Sì, ma ci sono due dimensioni che rendono il “sistema formica” estremamente affascinante ed efficiente: il singolo e la società. Il primo, la formica, è un artropode estremamente specializzato, con molte “dotazioni” e invenzioni evolutive particolari. Già di per sé, in una formica ci sono una serie di tratti estremamente raffinati, dalle armi alle ghiandole speciali all’estrema sensibilità ai segnali ambientali. A questo si aggiunge che migliaia o milioni di individui si uniscono in un “superorganismo” (per richiamare un altro titolo di Adelphi a firma Hölldobler e Wilson, sempre sugli insetti sociali, del 2011). La specie è definita eusociale, perché c’è un’estrema divisione del lavoro: ci sono i riproduttori e chi “lavora”. E anche all’interno di questa classe ci sono ulteriori divisioni dei compiti. In più, c’è la sovrapposizione di generazioni e la cura cooperativa della prole. Tutto ciò garantisce al sistema colonia un’efficienza che animali simili, che occupano gli stessi ambienti, non hanno. 

La divisione del lavoro in un formicaio è simile a quello che accade nelle cellule dei nostri corpi? 

Sì. Il superorganismo è un organismo diviso in più corpi a loro modo indipendenti. Ciò serve anche a introdurre il concetto di individualità e di organismo: se quest’ultimo è un flusso di processi, come diceva l’entomologo statunitense William Morton Wheeler all’inizio del secolo scorso, non è detto che sia indivisibile, e quindi che sia “individuo”. In una società lo strettissimo contatto fisico non è necessario, e le formiche lo dimostrano. Per questo si pensa che il superorganismo sia un’entità che va al di là dell’individuo, e costituisce un sistema complesso. Come noi siamo una confederazione di cellule, il formicaio è una confederazione di formiche. L’entità coloniale, a differenza dei corpi singoli, è infine un po’ ameboide e i singoli individui possono allontanarsi e tornare al formicaio. 

E veniamo alla particolarità più curiosa, quella della parentela tra le formiche... 

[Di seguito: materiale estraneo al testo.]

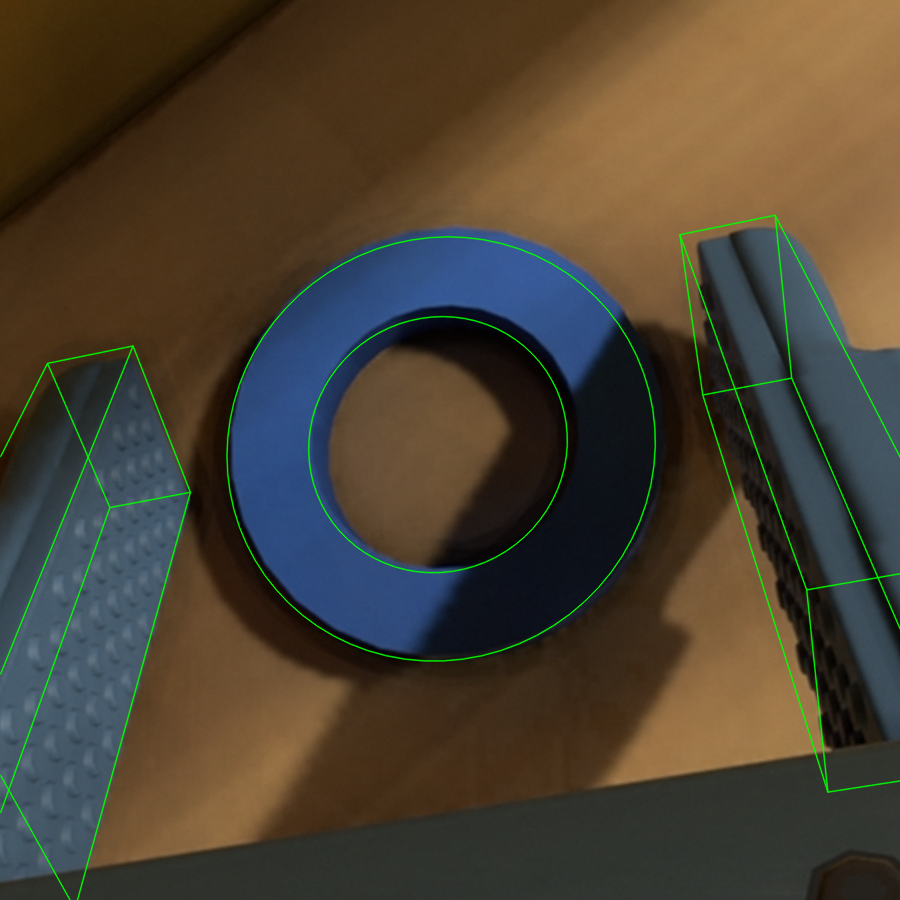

Certo. Le formiche di una colonia sono strettamente imparentate tra di loro e questo rientra nel fenomeno della selezione di parentela (kin selection) nelle colonie degli insetti sociali. Che si spiega così. Un gene ha tanti modi per diffondersi: o lo fa perché un individuo lo “passa” ai figli, oppure lo fa aiutando i parenti che contengono questi stessi geni. Aiutare i parenti che sono portatori di questo stesso gene significa quindi aiutare sé stessi. A ciò aggiungiamo che la determinazione del sesso, nelle formiche e in altri insetti, ha un meccanismo complesso, chiamato aplodiploidia. Un processo importante, ma non cruciale nel successo evolutivo di queste specie. Su questo argomento la discussione tra studiosi è ancora piuttosto vivace. 

Arriviamo a un secondo libro, quello sulle formiche tagliafoglie. Quali sono le loro caratteristiche? 

Sono specie appartenenti al genere Atta: le loro colonie sono formate da milioni di individui. La cosa più affascinante è che le formiche stesse vivono solo di quanto ricavano dalla coltivazione di un fungo nei loro nidi. In queste specie la socialità è quindi ancora più estesa, perché a essa partecipano più specie: oltre alle formiche, ci sono il fungo e i batteri che vivono sopra e dentro le singole formiche. Una struttura particolarissima, un vero e proprio paradigma del superorganismo.